Frigyes
Karinthy : Nouvelles parues dans la presse
langage des
ordres pour intellectuels
- Proposition
en complément à la réforme de la défense -
Mon Général,
Ayant été
démobilisé et de retour à la vie civile pour reprendre la rédaction de la revue
de belles lettres "Vibrations
exaltées", je ne peux pas manquer de saisir l'occasion de donner
expression à quelques impressions qui ont fortement marqué ma personnalité en
rapport avec la vie militaire. Selon mon sentiment global, de nombreux aspects
n'ont pas été pris en considération, pour ne pas dire que je soupçonne une
certaine volonté de fondre ma personnalité dans une sorte de communauté et de
me persuader de fonctionner en similitude et uniformité avec d'autres personnes
dont la personnalité, par définition, ne peut s’accorder à mon système nerveux
raffiné.
Ne cherchez pas
d'excuse, mon Général ! Il ne m'a pas échappé qu'à travers certains mots
d'ordre on aurait bien voulu obtenir que je fisse de même que d'autres systèmes
nerveux ayant des fréquences de vibrations fort différentes de la mienne :
en circonvenant par des cris bruyants ma personnalité facilement suggestible,
je dus fréquemment constater que ladite personnalité était couchée dans une
même flaque, alignée avec nombre d'autres personnalités qui, elles aussi,
s'étaient jetées aussi brusquement dans la flaque parce que quelqu'un, debout
face à notre alignement s'était subitement et intensément écrié :
couchés !
Afin de remédier à
cette situation intenable, permettez-moi, mon Général, de faire une courte
proposition. En effet les responsables militaires devraient lever un régiment
spécial pour poètes symbolistes, artistes et intellectuels où on tiendrait
mieux compte d'une certaine sensibilité. J'imagine une compagnie distincte pour
auteurs dramatiques, une pour nouvellistes et une pour symbolistes dans
lesquelles des éléments appropriés formeraient les individualités d’une façon
convenable. Je profite de l'occasion pour demander également certaines
modifications dans le langage des ordres qui dans son état actuel cru et brutal
n'est pas apte à exercer un effet harmonieux sur des individus au système
nerveux raffiné. Il est inutile de crier si fort ! À mon sens il est
carrément impudique de communiquer à la troupe l'ordre d'exécution d'opérations
sous forme d'invitations discourtoises et grossières.

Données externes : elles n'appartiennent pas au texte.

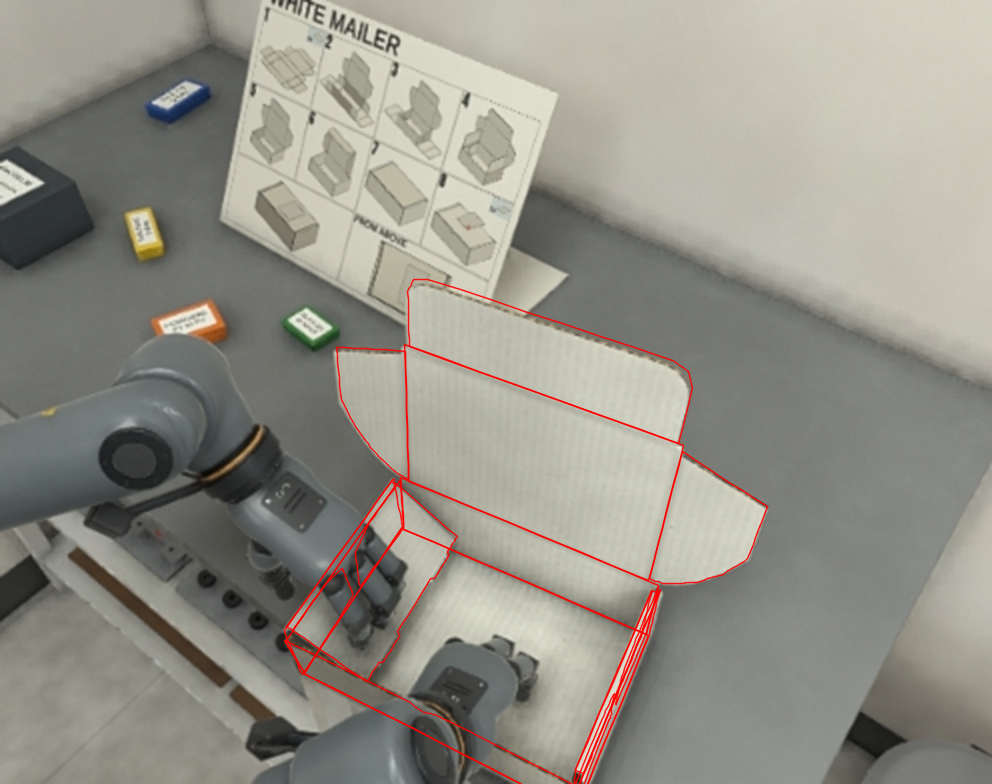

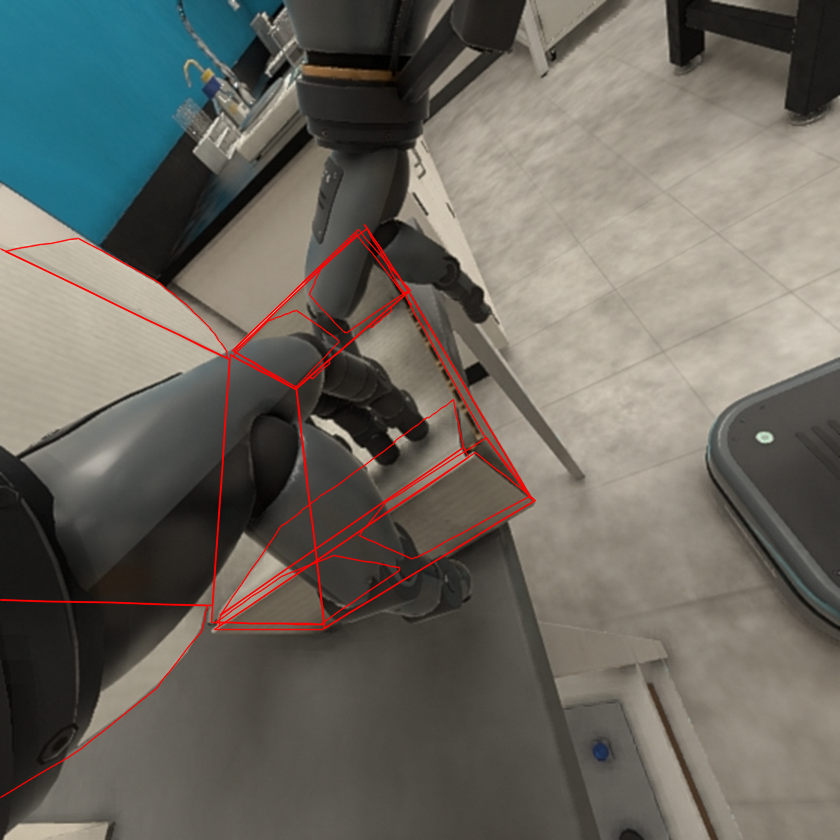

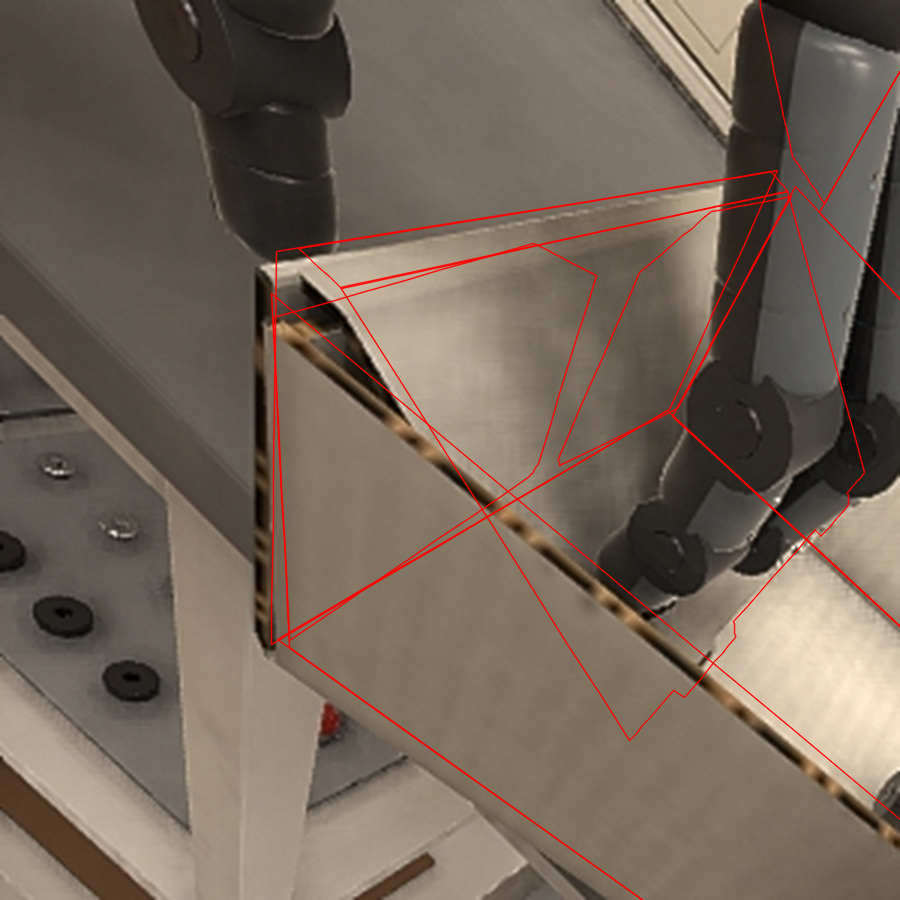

Je souhaiterais une réforme
des ordres dans le sens qui suit :
1. couché !
dorénavant :
"je demanderais à ces messieurs de bien vouloir prendre leurs
aises en position allongée dans la flaque qui s'étale à leurs pieds, s'ils n'y
voient pas d'objection !"
2. arme sur l'épaule ! Droite !
dorénavant :
"ne serait-il pas plus plaisant à l'œil, Messieurs, de vous
voir lever à une allure renforcée vos armes au niveau de votre épaule
droite ?"
3. à genoux !
dorénavant :
"si ces messieurs voulaient bien s'agenouiller, votre profil
élégamment sculpté y gagnerait dans l'éclairage venu du haut."
4. et pour
finir, à la place du brutal marche !
dorénavant :
"et maintenant je préconise une petite promenade,
Messieurs."
Au sein d'une armée
civilisée les ordres évolueraient dans ce sens. Il va de soi que les autres
expressions d'ordres changeraient aussi dans le même esprit. Dans une
éventuelle guerre future cela permettrait à notre ennemi de laisser tomber ses
armes de honte et de stupéfaction, quand il entendrait l'appel de notre
commandant d'une voix douce et suave : "je vous en prie, Messieurs,
après vous. Les règles de la courtoisie exigent de donner la primeur du tir à
la partie adverse. Trompettes : la Valse
enchanteresse !!!…"
Borsszem Jankó,
le 28 mai 1911.[1]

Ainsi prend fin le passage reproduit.